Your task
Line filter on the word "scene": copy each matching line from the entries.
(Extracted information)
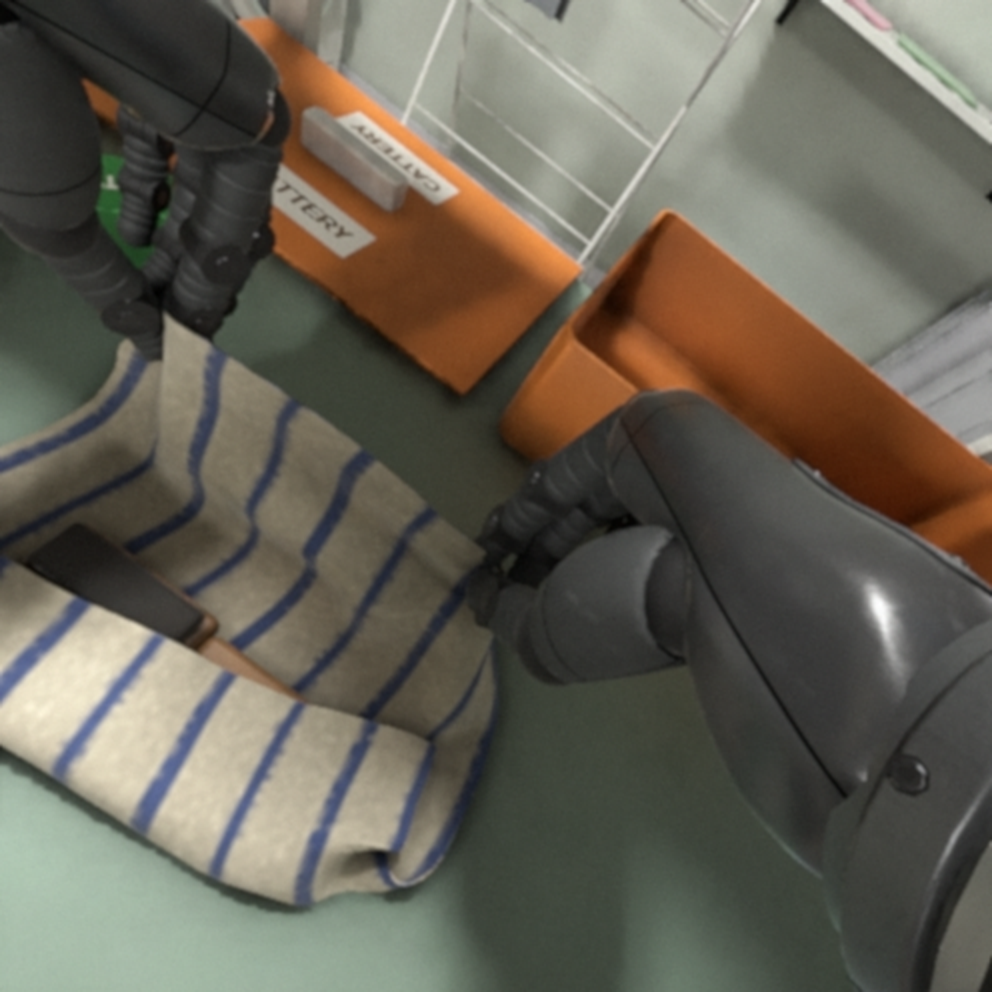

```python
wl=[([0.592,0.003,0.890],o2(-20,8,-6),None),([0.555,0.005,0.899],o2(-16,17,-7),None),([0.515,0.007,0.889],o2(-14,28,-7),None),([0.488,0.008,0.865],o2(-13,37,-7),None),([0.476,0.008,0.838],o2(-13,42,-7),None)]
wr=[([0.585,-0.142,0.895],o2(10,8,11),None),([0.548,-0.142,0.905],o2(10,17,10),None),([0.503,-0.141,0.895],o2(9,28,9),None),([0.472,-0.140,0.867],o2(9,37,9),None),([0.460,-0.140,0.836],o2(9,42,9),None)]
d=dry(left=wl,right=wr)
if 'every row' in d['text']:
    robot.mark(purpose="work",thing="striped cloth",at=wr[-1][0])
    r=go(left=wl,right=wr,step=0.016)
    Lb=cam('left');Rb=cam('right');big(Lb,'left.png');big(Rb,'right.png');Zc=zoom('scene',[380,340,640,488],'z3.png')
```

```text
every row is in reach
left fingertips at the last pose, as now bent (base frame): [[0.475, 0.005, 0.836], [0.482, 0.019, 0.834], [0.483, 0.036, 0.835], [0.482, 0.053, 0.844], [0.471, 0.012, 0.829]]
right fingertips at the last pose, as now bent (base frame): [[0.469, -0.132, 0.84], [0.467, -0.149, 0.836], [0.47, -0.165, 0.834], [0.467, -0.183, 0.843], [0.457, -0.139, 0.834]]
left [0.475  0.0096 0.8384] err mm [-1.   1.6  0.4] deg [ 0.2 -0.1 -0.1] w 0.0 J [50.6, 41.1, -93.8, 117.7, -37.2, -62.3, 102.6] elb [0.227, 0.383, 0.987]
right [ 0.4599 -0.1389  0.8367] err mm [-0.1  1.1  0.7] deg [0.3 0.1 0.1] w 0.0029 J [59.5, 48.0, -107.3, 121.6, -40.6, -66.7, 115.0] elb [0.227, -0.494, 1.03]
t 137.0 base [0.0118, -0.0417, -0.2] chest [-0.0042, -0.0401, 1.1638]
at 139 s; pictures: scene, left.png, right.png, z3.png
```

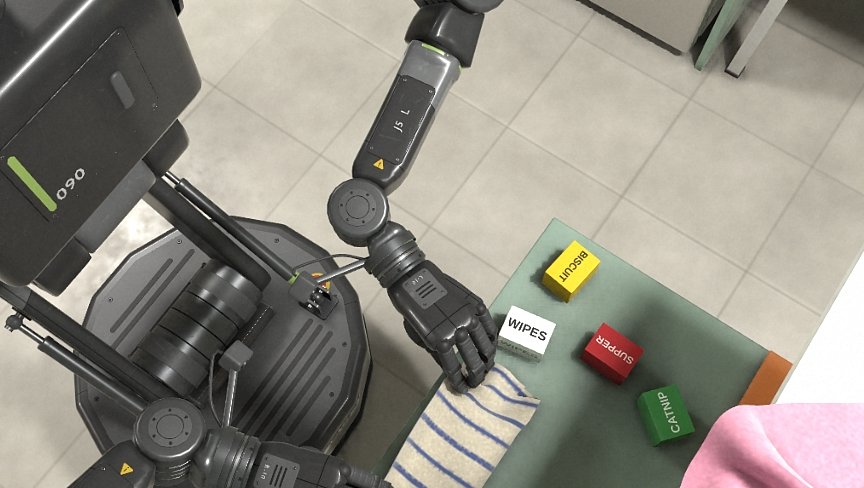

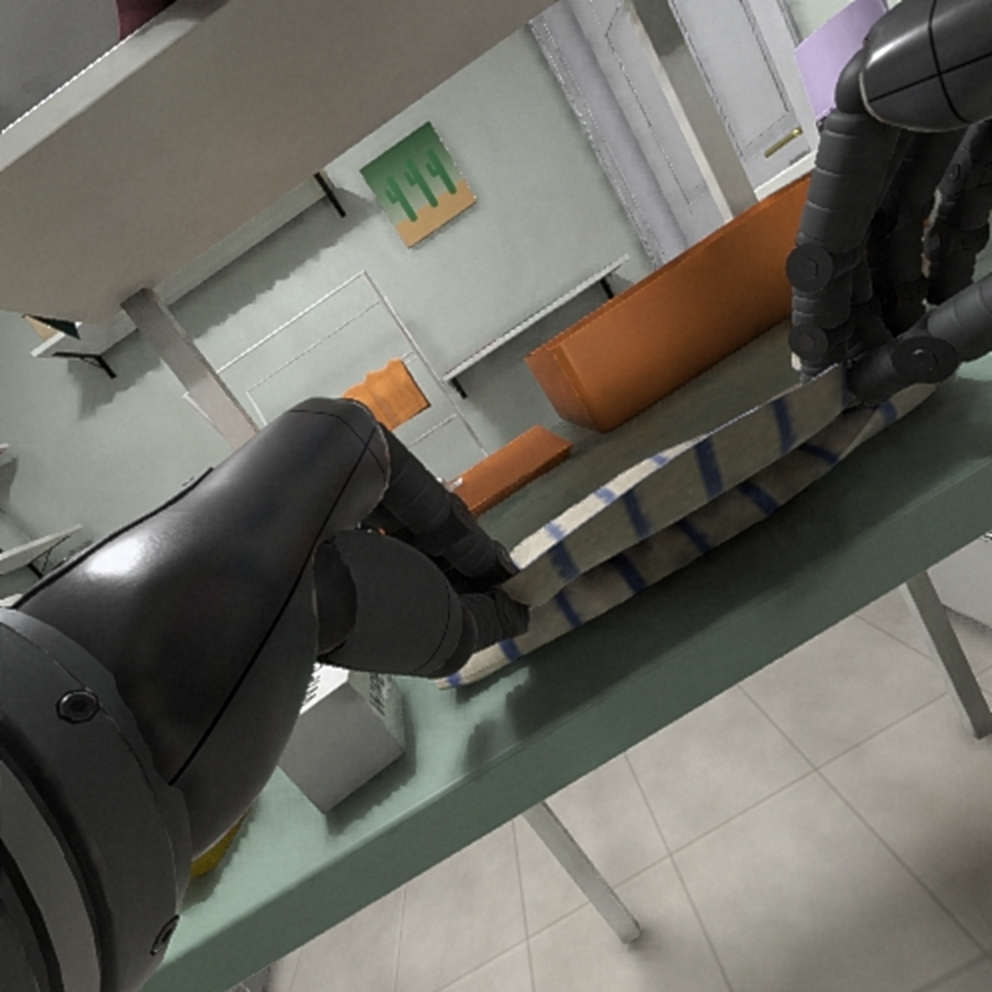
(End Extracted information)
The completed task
    Lb=cam('left');Rb=cam('right');big(Lb,'left.png');big(Rb,'right.png');Zc=zoom('scene',[380,340,640,488],'z3.png')
at 139 s; pictures: scene, left.png, right.png, z3.png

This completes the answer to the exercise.